Your comment about obvious traps is exactly right. In the context of policy and government it is easier to consider improving ‘environmental protective factors’ through policy. The media discussion about ‘in-person protective factors’ (e.g. resilience, confidence, flexible thinking, attitudes), often drifts too easily into more difficult philosophical or therapeutic matters, rather than highlighting important practical knowledge and understanding (e.g. social connection can help to reduce the chances of depression, as does exercise).
This sort of practical knowledge makes us more resilient to environmental change and difficulty. I suggest that some of the complex difficulties may be improved by establishing intelligent/researched contextual boundaries and a better informed media debate.
If the old adage is true and either money or politics really are the only two things stopping any government doing anything, then politics will prevent you from achieving what you want.
No, people won’t accept politicians imposing their account of happiness or well being on them. Even if they’re right, elected officials will now shy away more than ever from telling people what they don’t want to hear. Still enjoying a more comfortable standard of living whilst telling the people paying for it that they have to be ‘better people’… no.
But Obama will, at least in terms of policy. Every battleground poll for decades consistently reveals roughly 60% of Americans consider themselves to be conservative. In 13 straight polls for 6 years the proportion of either “somewhat liberal” or “very liberal” admissions has never been more than 38% combined.

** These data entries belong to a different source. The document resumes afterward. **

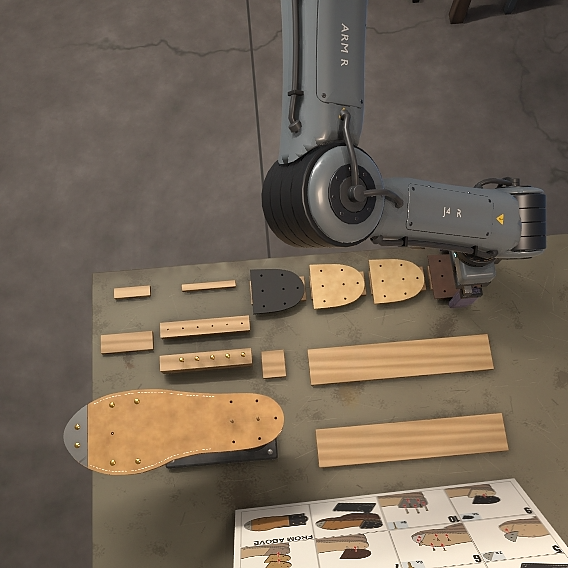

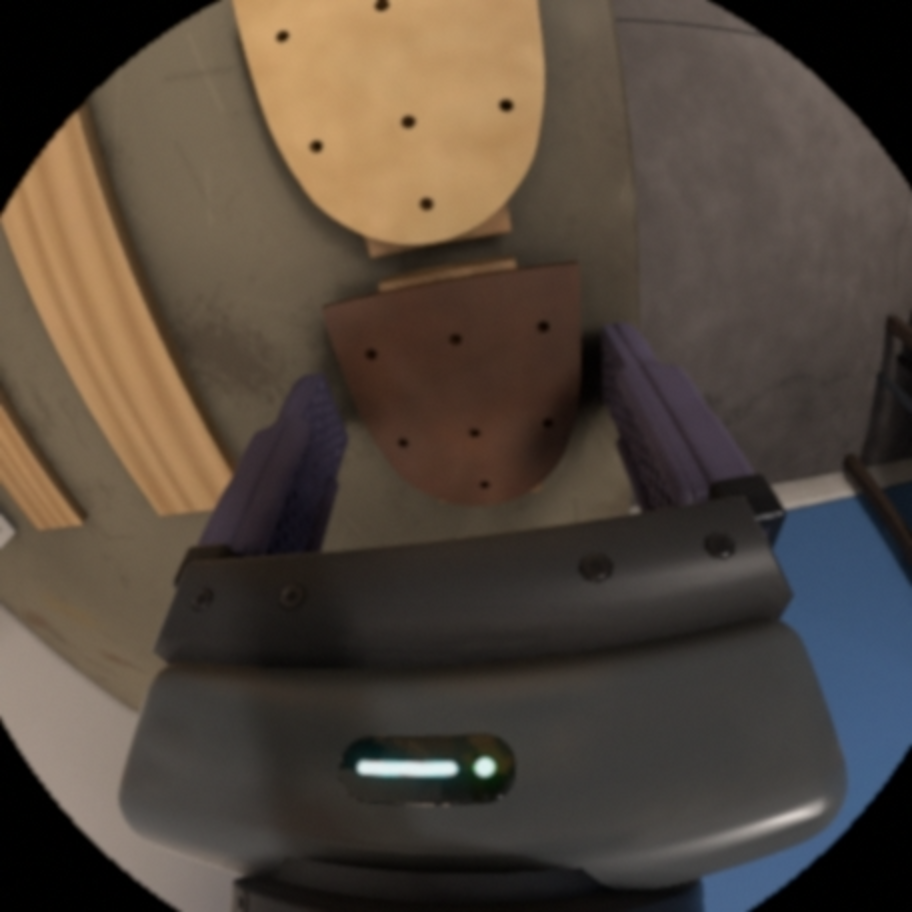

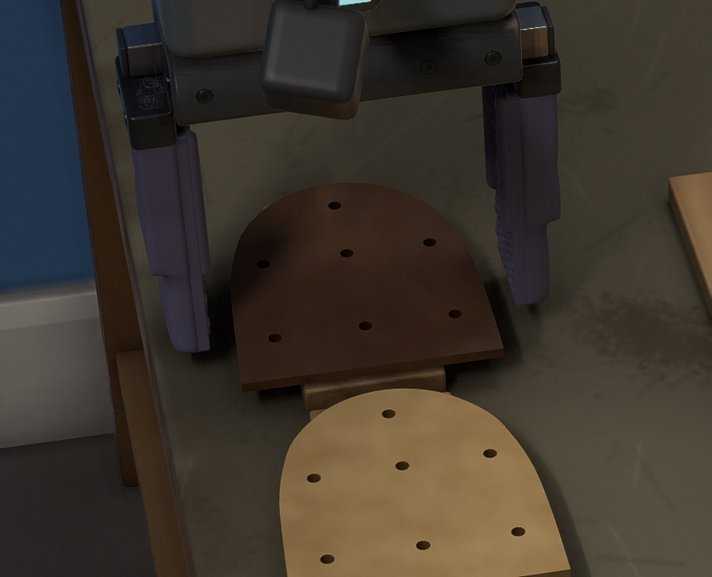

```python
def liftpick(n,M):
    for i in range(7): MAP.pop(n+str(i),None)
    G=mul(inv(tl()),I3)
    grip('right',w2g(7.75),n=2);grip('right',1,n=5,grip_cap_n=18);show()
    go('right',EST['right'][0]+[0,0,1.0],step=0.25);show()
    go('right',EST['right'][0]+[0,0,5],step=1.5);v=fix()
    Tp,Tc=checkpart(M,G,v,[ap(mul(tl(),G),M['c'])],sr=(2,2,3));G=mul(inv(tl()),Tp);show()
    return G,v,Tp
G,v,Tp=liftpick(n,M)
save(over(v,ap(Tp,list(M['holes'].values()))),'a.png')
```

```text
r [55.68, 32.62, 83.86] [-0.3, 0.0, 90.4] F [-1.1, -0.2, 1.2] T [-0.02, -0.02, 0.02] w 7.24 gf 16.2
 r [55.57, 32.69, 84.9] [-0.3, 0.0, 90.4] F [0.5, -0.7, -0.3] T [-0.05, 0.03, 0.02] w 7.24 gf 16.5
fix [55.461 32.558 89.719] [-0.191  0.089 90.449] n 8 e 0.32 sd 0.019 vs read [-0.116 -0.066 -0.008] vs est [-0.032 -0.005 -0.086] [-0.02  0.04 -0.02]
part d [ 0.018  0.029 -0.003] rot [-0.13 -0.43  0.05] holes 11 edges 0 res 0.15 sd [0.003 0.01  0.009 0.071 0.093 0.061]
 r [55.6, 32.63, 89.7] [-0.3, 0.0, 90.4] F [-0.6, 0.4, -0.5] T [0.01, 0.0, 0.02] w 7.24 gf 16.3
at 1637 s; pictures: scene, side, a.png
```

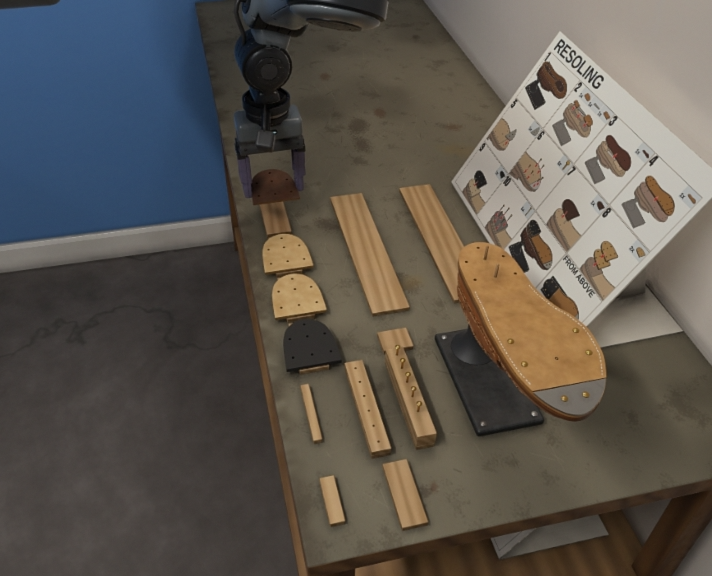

We have a (some would say ‘left of’) left of centre ideologue, so driven to implement a radical social agenda in a predominantly right of centre country that people can understand why the bill is in trouble. Check out tomorrow’s coverage, everybody from the Post to the Journal hates it. He started the year with good or mid range numbers and is now ending it with the worst job approval ratings of any elected president in modern history.
Despite the inverted political climate (party as well as country) David Cameron is not the British equivalent of Obama he wishes he was. A problem he has is that his boy Philip Blonde is socially conservative and economically liberal; Cameron’s entire game plan depends on pretending he’s the opposite.
Unfortunately it’s not poetry that will turn into prose.
Livy
P.s. “Isn’t the focus on individual characteristics simply a form of victim-blaming?”
Oh please…
Sometimes it isn’t so pious to say achievement can be the result of hard work and that the inverse is also true. It’s pious to believe it and not say it.
Not quite sure what I was trying to say there about Blonde and DC or if it made any sense. It’s way too early in the morning for this.